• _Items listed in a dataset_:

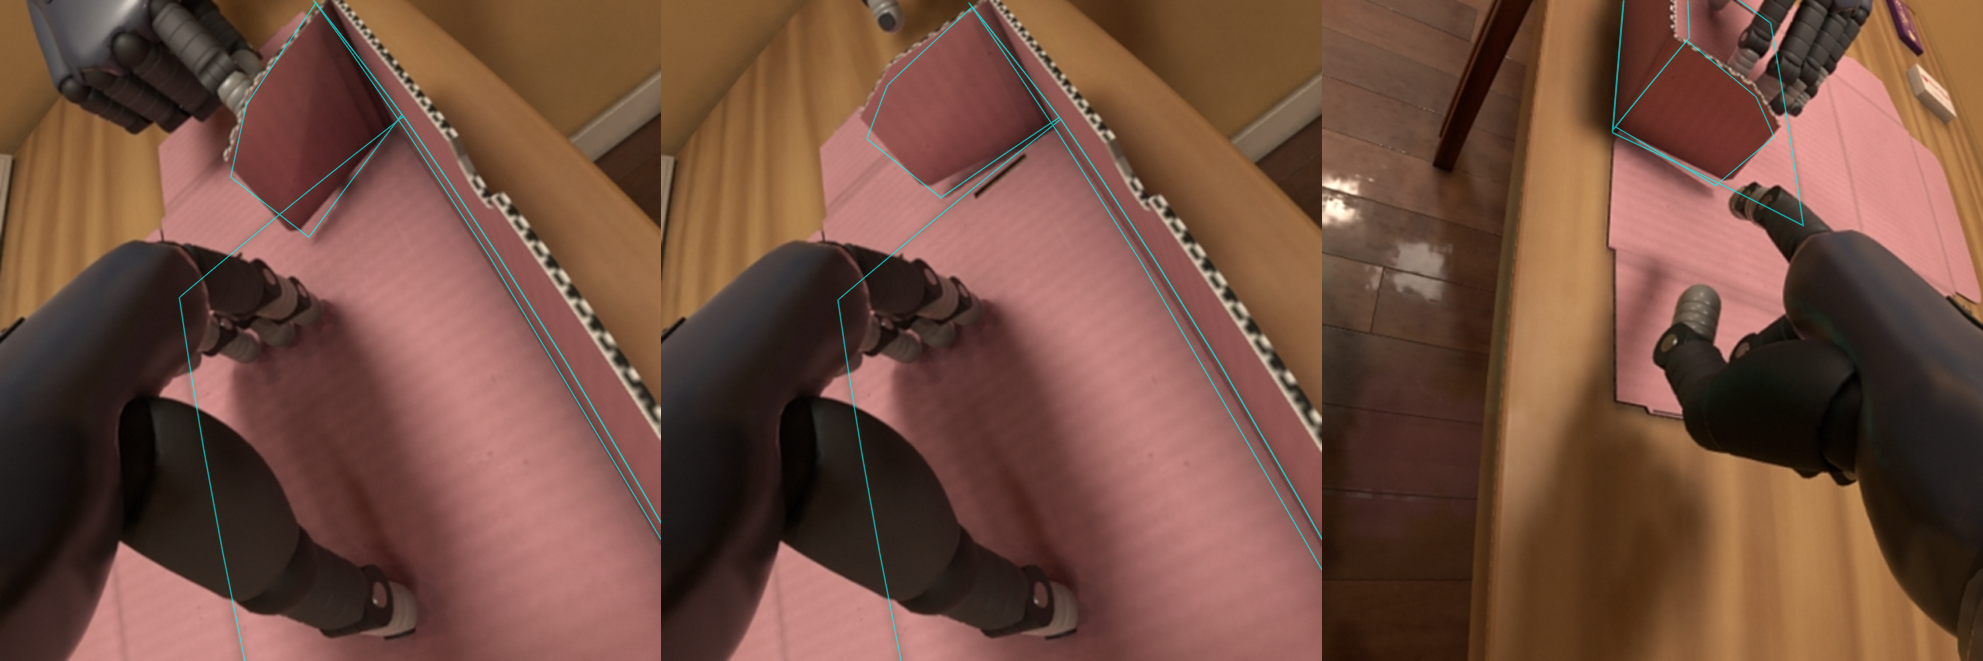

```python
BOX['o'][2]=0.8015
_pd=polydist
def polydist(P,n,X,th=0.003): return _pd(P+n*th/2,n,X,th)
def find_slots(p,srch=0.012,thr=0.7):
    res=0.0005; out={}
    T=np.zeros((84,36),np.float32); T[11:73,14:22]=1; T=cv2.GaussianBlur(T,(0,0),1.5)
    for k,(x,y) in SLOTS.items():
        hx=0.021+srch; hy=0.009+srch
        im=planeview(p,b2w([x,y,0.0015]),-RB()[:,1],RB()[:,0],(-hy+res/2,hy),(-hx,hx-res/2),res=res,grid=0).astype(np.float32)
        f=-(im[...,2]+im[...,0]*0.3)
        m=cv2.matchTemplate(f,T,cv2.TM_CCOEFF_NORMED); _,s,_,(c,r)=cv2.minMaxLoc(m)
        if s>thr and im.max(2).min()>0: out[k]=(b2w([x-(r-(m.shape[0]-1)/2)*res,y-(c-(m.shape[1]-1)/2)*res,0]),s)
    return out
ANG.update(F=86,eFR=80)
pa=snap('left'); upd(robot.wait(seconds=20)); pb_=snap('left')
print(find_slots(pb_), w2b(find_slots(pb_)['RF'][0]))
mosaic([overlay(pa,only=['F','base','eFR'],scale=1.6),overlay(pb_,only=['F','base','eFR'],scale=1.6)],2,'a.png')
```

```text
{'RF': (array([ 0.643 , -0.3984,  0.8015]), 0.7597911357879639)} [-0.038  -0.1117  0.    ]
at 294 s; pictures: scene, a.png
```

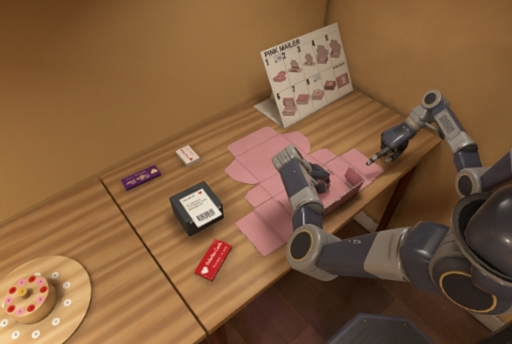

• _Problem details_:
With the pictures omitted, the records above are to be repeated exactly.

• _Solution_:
```python
BOX['o'][2]=0.8015
_pd=polydist
def polydist(P,n,X,th=0.003): return _pd(P+n*th/2,n,X,th)
def find_slots(p,srch=0.012,thr=0.7):
    res=0.0005; out={}
    T=np.zeros((84,36),np.float32); T[11:73,14:22]=1; T=cv2.GaussianBlur(T,(0,0),1.5)
    for k,(x,y) in SLOTS.items():
        hx=0.021+srch; hy=0.009+srch
        im=planeview(p,b2w([x,y,0.0015]),-RB()[:,1],RB()[:,0],(-hy+res/2,hy),(-hx,hx-res/2),res=res,grid=0).astype(np.float32)
        f=-(im[...,2]+im[...,0]*0.3)
        m=cv2.matchTemplate(f,T,cv2.TM_CCOEFF_NORMED); _,s,_,(c,r)=cv2.minMaxLoc(m)
        if s>thr and im.max(2).min()>0: out[k]=(b2w([x-(r-(m.shape[0]-1)/2)*res,y-(c-(m.shape[1]-1)/2)*res,0]),s)
    return out
ANG.update(F=86,eFR=80)
pa=snap('left'); upd(robot.wait(seconds=20)); pb_=snap('left')
print(find_slots(pb_), w2b(find_slots(pb_)['RF'][0]))
mosaic([overlay(pa,only=['F','base','eFR'],scale=1.6),overlay(pb_,only=['F','base','eFR'],scale=1.6)],2,'a.png')
```

```text
{'RF': (array([ 0.643 , -0.3984,  0.8015]), 0.7597911357879639)} [-0.038  -0.1117  0.    ]
at 294 s; pictures: scene, a.png
```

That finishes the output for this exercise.